After being turned out by one, Leha goes to seek warmth and a place to stay from her second and so-called loving daughter, Gonila, who is far from being such a daughter. Later we see Gonila eyeing her mother's gold earrings. Not only is she heartless, but also greedy. Her mother shows up at her doorstep, cold and without a place to stay, and all she cares about is getting 'financial' support from a homeless woman, her homeless mother, who sold her house to pay for her daughter's, Gonila's, education!

After being turned out twice by the two daughters she did everything for, Leha still would not go to her third daughter, whom the reader knows will not be like her sisters.

'Kin' resembles William Shakespeare's King Lear. Even the name Gonila resembles Gonoril. It is a very powerful story about family, love, kindness, selfishness, cruelty and forgiveness. 'Kin' is a short story with the weight of a novel.

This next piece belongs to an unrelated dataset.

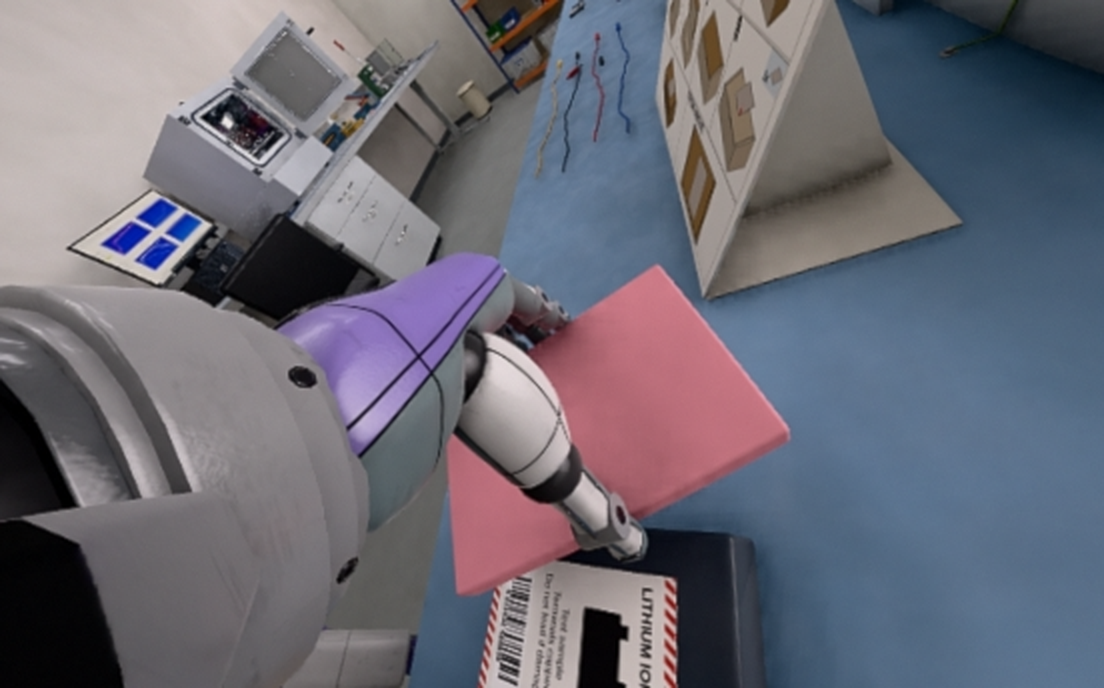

'Greywalker' is the second story in the collection. The Grey Walker is a zombie-like creature, and the story parallels that the exchange made by Dr. Faustus. It also has many stunning images. It is a carefully-crafted story that I have enjoyed reading over and over. I’m not a fan of zombies, but this story was different for me and I loved every bit of it. Few would find a beautiful image such as this in a zombie-like tale: “But his actions had not been waterdrops that evaporated in the sun without leaving a trace. They had been cruel flames, scorching deep holes into Laina's defenceless heart.”
The 'Greywalker' ends at a climactic point. We finally know why the witch never mentioned a payment at the beginning. Turgan is not mindless, nor is he innately evil but he ends up being a Greywalker and understands his purpose.
The 'Greywalker' is a 10-star story.

'The Water of Truth' is an excellent story about business and greed. However, it seems the so-called educated Yarkoud remains unaware of his greed and will continue repeating his mistakes. His sister, the one he calls 'uneducated' and is ashamed of her, is not bedazzled by money and wealth, and stands in strong contrast to her 'educated' brother.

'Each Stone, a Life' is a story of puns and nerve-wrecking. It was not my favourite but that is my personal opinion, although I felt as nerves as the protagonist of the story. It is very well written and plays on emotions well.

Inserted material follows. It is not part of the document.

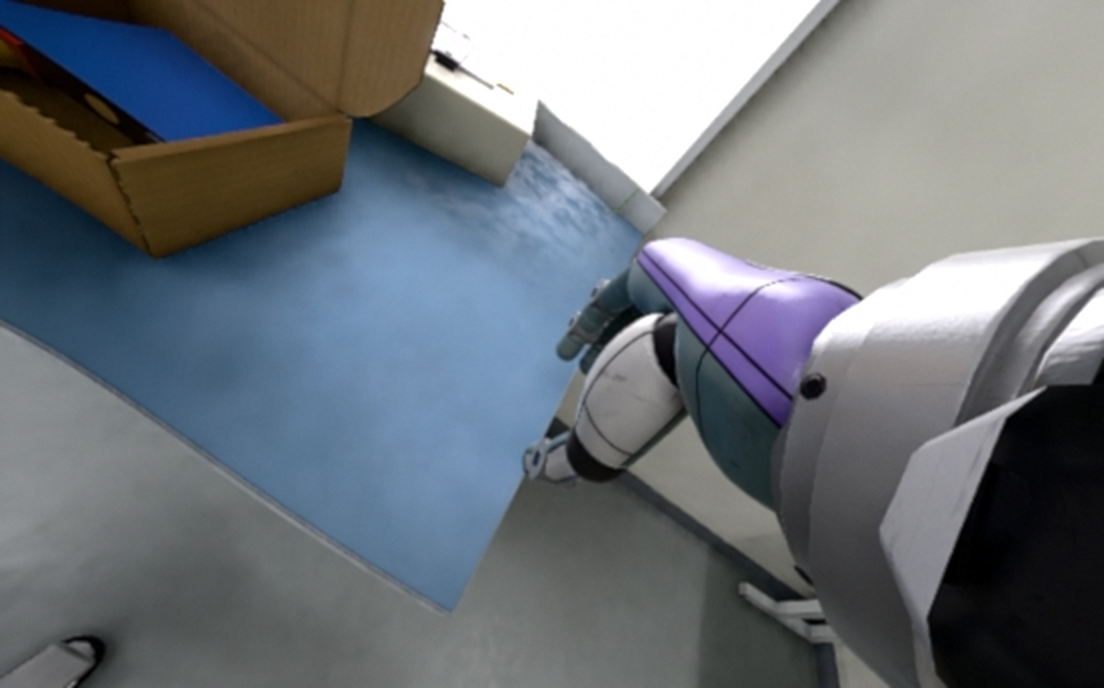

'The Colour of Dishonour' is a story with layers and layers of puns and irony.
“I have blood on my hands”, a recurring line of irony. Also, the use of the colours white and red and the contrast between them is used wittingly in this story.. It is a brilliant 10-star piece. I wish I can quote it whole – but will refrain from that.

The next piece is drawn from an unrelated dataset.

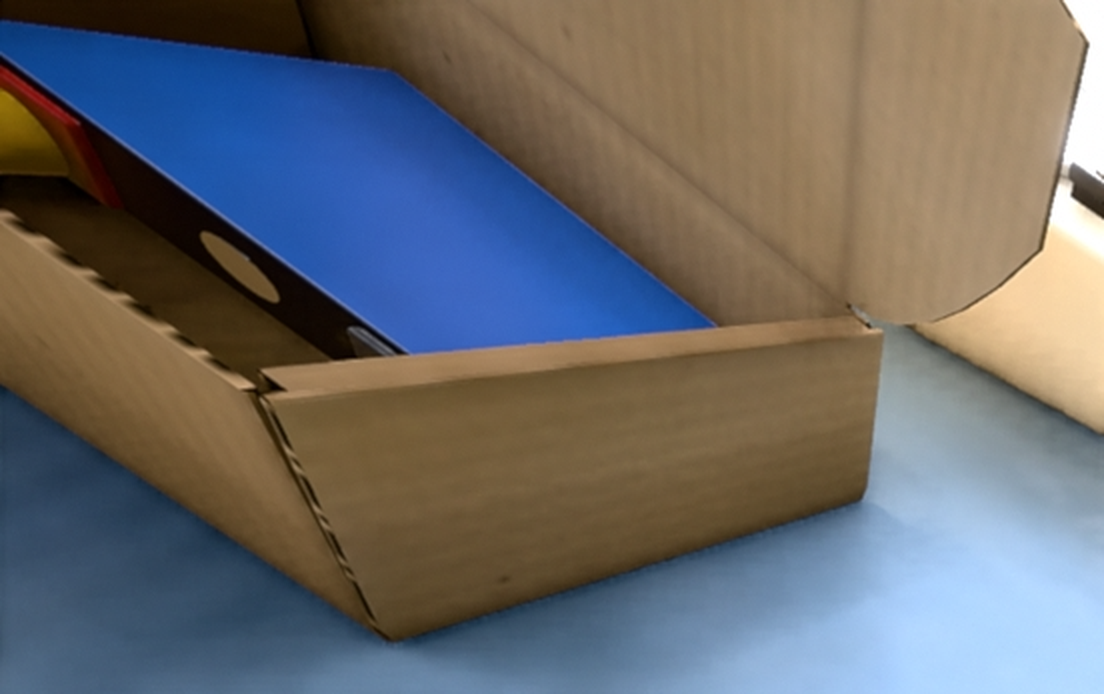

'A Horse for a Hero' is the last piece in this collection and focuses on a winged horse named Pagos and his journey towards maturity. At the beginning Pagos dreams  of a sort of knight or warrior in shining armour. It seems it is not only princesses who picture such dreams.
"How dreadful he had been to the nomads, who admired him because they were poor! How nasty he had been to that boy, who was merely immature and spoilt!"
I love how Hall ties the beginning and ending of this story together.

Overall The Colour of Dishonour collection is a weighty but highly enjoyable set of short stories. I enjoyed them all and I loved how they all had a moral to them. It is not often you find the 'literature with a moral or purpose' these days, so this collection was by all means spectacular for me.


A must read to all and definitely stories I would go back to over and over.